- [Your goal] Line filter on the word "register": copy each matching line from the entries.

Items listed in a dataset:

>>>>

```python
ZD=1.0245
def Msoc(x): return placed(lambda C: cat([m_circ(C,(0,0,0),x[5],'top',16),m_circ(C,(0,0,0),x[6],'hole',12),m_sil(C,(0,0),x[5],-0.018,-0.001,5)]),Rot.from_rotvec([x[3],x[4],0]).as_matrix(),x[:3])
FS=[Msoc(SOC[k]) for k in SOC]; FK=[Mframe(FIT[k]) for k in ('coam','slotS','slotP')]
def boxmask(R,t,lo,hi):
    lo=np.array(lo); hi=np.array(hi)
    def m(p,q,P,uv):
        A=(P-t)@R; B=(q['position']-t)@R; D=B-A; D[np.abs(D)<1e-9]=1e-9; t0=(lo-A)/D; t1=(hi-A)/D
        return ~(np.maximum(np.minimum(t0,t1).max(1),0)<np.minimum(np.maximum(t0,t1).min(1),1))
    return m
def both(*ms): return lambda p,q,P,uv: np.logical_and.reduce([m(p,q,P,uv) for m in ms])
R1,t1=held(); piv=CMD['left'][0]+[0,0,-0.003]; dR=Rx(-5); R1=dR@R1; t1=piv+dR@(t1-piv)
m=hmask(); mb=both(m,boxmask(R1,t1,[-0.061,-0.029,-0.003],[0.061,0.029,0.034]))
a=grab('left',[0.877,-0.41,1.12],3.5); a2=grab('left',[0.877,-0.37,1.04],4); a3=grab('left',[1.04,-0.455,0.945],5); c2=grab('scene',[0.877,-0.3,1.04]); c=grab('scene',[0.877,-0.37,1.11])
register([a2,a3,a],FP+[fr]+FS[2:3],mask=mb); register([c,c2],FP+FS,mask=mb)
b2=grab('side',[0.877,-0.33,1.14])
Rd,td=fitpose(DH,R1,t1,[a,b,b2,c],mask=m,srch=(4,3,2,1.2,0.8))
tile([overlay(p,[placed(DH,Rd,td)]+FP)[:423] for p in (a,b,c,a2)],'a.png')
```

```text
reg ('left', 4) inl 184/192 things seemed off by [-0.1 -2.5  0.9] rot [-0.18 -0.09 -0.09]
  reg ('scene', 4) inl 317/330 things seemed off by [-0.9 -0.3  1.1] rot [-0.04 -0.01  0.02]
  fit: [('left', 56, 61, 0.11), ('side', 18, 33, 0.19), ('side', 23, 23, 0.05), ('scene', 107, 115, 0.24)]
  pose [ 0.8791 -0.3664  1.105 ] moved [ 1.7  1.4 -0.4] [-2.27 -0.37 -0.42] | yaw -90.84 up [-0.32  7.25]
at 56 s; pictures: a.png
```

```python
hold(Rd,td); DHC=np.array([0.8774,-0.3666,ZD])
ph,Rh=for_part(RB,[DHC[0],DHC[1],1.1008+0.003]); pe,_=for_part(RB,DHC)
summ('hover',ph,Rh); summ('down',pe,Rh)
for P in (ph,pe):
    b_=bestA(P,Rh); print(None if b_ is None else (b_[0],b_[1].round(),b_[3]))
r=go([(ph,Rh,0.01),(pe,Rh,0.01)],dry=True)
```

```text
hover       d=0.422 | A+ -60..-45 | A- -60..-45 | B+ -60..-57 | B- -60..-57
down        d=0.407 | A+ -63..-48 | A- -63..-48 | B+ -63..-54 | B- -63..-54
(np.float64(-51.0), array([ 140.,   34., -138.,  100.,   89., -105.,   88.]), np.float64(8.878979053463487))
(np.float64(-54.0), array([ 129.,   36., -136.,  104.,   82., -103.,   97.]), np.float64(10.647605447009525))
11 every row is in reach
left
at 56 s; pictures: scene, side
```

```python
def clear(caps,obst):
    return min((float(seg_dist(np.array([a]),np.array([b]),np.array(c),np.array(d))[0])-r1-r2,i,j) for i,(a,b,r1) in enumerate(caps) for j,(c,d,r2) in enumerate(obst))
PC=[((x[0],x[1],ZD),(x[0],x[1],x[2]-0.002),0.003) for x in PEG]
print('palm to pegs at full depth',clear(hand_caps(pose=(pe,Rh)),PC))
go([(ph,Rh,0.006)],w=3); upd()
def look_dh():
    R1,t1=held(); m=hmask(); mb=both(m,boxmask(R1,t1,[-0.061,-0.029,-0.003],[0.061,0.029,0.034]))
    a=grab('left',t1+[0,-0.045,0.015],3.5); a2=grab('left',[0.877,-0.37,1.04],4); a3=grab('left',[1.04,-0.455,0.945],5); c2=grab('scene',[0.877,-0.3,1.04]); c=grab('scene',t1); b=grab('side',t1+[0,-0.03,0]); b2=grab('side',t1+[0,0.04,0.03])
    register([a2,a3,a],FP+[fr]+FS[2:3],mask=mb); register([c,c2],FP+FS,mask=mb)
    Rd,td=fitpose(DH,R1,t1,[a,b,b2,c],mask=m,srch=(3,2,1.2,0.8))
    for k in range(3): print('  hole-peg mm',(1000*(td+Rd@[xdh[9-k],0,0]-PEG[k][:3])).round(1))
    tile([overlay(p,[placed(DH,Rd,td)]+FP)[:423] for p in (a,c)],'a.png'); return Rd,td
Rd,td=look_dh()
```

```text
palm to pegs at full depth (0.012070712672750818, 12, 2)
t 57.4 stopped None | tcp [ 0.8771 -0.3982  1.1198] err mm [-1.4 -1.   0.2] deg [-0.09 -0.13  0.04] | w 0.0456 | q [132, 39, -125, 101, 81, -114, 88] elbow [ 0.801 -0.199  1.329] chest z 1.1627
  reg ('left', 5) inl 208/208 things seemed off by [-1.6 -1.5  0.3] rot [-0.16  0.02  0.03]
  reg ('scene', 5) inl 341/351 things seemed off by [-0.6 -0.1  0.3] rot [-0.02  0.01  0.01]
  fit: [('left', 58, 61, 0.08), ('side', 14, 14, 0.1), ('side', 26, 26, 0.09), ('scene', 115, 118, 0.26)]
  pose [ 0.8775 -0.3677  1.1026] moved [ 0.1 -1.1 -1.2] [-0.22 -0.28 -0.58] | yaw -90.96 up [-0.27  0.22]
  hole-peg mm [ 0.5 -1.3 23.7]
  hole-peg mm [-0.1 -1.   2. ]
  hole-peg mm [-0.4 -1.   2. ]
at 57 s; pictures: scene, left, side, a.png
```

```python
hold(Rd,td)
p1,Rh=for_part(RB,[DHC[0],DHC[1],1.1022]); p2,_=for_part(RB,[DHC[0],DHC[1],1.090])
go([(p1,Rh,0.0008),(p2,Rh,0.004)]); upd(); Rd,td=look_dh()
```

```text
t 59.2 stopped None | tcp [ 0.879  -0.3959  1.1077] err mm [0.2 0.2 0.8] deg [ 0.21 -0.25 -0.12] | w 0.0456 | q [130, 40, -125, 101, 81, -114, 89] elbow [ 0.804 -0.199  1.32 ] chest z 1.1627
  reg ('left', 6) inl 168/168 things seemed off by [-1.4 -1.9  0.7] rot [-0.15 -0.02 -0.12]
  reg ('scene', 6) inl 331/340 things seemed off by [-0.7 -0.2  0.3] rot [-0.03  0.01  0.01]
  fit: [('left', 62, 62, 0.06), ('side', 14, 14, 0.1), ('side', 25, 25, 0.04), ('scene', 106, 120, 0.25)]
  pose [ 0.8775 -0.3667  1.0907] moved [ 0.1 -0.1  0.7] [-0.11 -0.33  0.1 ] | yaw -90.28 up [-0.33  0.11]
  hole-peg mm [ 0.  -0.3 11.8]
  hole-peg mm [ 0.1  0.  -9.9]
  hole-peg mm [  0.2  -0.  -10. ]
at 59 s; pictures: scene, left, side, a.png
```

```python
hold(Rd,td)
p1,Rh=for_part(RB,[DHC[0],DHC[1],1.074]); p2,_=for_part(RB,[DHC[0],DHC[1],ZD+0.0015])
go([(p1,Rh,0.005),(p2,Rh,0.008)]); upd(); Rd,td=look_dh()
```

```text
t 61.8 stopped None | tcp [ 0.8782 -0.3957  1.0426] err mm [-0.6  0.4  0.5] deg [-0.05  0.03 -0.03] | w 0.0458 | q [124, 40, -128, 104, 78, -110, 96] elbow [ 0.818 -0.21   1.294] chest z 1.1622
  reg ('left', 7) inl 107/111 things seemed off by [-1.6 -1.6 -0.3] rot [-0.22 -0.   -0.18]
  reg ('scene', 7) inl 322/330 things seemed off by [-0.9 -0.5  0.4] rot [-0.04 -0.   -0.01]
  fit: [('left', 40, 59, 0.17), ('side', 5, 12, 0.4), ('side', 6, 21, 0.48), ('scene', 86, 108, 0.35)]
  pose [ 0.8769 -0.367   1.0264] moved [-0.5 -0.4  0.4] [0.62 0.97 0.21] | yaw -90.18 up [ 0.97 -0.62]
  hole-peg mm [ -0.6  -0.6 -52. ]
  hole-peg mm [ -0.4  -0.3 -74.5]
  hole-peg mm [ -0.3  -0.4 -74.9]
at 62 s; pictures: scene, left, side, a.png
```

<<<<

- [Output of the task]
register([a2,a3,a],FP+[fr]+FS[2:3],mask=mb); register([c,c2],FP+FS,mask=mb)
    register([a2,a3,a],FP+[fr]+FS[2:3],mask=mb); register([c,c2],FP+FS,mask=mb)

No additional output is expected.